Jamal Khashoggi est un journaliste de renom, connu pour son franc-parler, qui s’est exilé aux Etats-Unis en 2017 après être tombé en disgrâce à la cour du prince héritier Mohammed ben Salmane.
Ce brillant intellectuel âgé de 59 ans, Jamal Khashoggi n’a jamais mâché ses mots, que ce soit lorsqu’il a dirigé des rédactions dans son pays ou quand il a pris la plume depuis l’Occident pour critiquer le royaume saoudien à l’ère du puissant prince Mohammed, surnommé « MBS ». M. Khashoggi a quitté son pays après une campagne d’arrestations de dissidents, dont des prédicateurs et des intellectuels, en septembre 2017. A l’époque, il avait annoncé avoir été interdit de s’exprimer dans le quotidien panarabe Al-Hayat, propriété du prince saoudien Khaled ben Sultan al-Saoud, pour avoir défendu la confrérie islamiste des Frères musulmans, classée « terroriste » par Ryad.
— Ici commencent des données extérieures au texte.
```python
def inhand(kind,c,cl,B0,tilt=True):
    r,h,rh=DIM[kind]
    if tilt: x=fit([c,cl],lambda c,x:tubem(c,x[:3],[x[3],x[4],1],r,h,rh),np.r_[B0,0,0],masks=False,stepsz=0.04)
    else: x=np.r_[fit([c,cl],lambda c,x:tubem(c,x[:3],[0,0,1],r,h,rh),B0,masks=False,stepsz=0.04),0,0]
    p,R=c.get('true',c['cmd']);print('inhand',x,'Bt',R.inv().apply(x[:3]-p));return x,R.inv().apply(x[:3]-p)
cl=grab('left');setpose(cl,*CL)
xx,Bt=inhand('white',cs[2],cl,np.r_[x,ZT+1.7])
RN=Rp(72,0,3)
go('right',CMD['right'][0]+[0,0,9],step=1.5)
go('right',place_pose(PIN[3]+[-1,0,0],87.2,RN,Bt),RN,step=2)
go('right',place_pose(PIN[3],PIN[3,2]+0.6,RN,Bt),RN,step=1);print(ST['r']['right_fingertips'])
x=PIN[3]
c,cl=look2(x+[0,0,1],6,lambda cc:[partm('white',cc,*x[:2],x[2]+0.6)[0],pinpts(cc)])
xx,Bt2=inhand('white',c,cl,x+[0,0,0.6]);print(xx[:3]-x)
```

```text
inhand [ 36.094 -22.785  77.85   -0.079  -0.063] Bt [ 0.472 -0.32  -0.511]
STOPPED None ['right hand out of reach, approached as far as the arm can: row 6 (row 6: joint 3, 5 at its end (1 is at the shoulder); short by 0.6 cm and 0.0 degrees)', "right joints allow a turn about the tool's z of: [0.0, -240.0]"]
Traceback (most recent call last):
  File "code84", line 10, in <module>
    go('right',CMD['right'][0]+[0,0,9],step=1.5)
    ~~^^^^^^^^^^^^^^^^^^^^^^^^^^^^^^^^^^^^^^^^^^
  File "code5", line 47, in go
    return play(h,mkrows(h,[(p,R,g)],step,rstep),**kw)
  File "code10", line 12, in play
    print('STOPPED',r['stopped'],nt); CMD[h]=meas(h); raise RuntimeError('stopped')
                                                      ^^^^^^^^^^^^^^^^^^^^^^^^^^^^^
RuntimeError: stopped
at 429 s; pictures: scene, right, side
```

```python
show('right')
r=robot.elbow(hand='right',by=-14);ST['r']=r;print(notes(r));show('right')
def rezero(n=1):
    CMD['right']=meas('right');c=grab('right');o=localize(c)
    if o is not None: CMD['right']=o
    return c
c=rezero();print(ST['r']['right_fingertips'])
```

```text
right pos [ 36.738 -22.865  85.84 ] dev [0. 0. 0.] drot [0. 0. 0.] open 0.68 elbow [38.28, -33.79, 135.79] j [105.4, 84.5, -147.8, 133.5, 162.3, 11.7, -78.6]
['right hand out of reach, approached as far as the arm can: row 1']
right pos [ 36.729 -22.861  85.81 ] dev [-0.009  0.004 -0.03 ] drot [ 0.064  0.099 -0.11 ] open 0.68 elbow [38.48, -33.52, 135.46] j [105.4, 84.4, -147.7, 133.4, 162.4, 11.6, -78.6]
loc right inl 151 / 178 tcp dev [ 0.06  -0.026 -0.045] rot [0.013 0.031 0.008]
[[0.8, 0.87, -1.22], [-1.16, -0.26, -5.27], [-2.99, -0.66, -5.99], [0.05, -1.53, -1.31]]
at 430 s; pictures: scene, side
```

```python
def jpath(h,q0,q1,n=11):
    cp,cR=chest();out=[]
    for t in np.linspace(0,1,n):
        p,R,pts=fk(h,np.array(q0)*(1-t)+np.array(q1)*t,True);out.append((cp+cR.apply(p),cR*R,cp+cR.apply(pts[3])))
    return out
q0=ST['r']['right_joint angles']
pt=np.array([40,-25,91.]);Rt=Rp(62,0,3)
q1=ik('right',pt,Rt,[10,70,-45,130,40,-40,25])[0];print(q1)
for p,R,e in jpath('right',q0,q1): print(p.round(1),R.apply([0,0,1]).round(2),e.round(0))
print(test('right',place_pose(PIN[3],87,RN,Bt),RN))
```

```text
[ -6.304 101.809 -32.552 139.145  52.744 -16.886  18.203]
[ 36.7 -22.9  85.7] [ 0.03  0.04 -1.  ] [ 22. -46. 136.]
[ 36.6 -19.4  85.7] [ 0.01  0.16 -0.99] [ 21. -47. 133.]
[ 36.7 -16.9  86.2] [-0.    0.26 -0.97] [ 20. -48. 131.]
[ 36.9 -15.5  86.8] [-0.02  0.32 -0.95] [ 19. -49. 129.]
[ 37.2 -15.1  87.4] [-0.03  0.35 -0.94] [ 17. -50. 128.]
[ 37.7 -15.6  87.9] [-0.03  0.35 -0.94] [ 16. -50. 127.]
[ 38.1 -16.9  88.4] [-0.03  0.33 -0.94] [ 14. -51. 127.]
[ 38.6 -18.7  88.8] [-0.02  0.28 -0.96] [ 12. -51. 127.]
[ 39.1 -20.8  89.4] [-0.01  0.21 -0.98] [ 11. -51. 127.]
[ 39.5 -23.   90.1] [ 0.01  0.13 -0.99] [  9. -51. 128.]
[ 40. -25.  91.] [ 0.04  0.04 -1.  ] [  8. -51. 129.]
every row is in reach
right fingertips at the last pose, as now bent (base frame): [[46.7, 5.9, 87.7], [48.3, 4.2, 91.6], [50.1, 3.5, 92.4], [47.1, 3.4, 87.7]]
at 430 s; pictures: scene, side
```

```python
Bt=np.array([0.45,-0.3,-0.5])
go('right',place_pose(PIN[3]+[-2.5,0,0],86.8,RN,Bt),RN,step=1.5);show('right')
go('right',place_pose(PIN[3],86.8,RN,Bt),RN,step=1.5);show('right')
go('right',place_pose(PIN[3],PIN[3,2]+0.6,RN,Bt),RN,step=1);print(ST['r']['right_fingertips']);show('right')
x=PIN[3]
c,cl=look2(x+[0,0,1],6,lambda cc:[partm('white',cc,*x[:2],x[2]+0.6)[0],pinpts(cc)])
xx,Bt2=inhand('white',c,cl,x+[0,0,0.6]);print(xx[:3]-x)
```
Jamal Khashoggi a aussi critiqué la politique saoudienne à l’égard du Yémen et du Qatar. Au Yémen, Ryad mène une guerre contre des rebelles soutenus par l’Iran et le Qatar fait l’objet d’un embargo saoudien pour ses liens présumés avec les Frères musulmans. Homme de grande taille, portant des lunettes, une moustache et un bouc grisonnant, M. Khashoggi est né à Médine (ouest). Proche de l’islamisme radical dans sa jeunesse, il a ensuite embrassé des idées libérales. Il a commencé sa carrière de journaliste dans les années 1980, collaborant notamment à Saudi Gazette, Okaz et Asharq al-Awsat. Jamal Khashoggi a couvert des conflits et a interviewé à plusieurs reprises en Afghanistan et au Soudan l’ancien chef d’Al-Qaïda, feu Oussama ben Laden. Jugé trop progressiste, il avait été contraint à la démission en 2003 du poste de rédacteur-en-chef du quotidien saoudien Al-Watan. Il y était revenu en 2007, mais était reparti en 2010 après un éditorial jugé offensant pour les salafistes, courant rigoriste de l’islam qui prône une obéissance totale au gouvernant. M. Khashoggi a longtemps entretenu des rapports ambigus avec le pouvoir saoudien, ayant occupé des postes de conseiller, notamment auprès d’un ancien ambassadeur à Washington, le prince Turki al-Fayçal, qui a aussi dirigé les services de renseignements saoudiens. Un autre prince, le milliardaire Al-Walid ben Talal, lui avait confié la direction d’une grande chaîne panarabe d’information en continu, « Alarab ». Mais ce projet, qui devait être lancé en 2015, n’a jamais vu le jour après une interdiction des autorités de Manama, proches de Ryad.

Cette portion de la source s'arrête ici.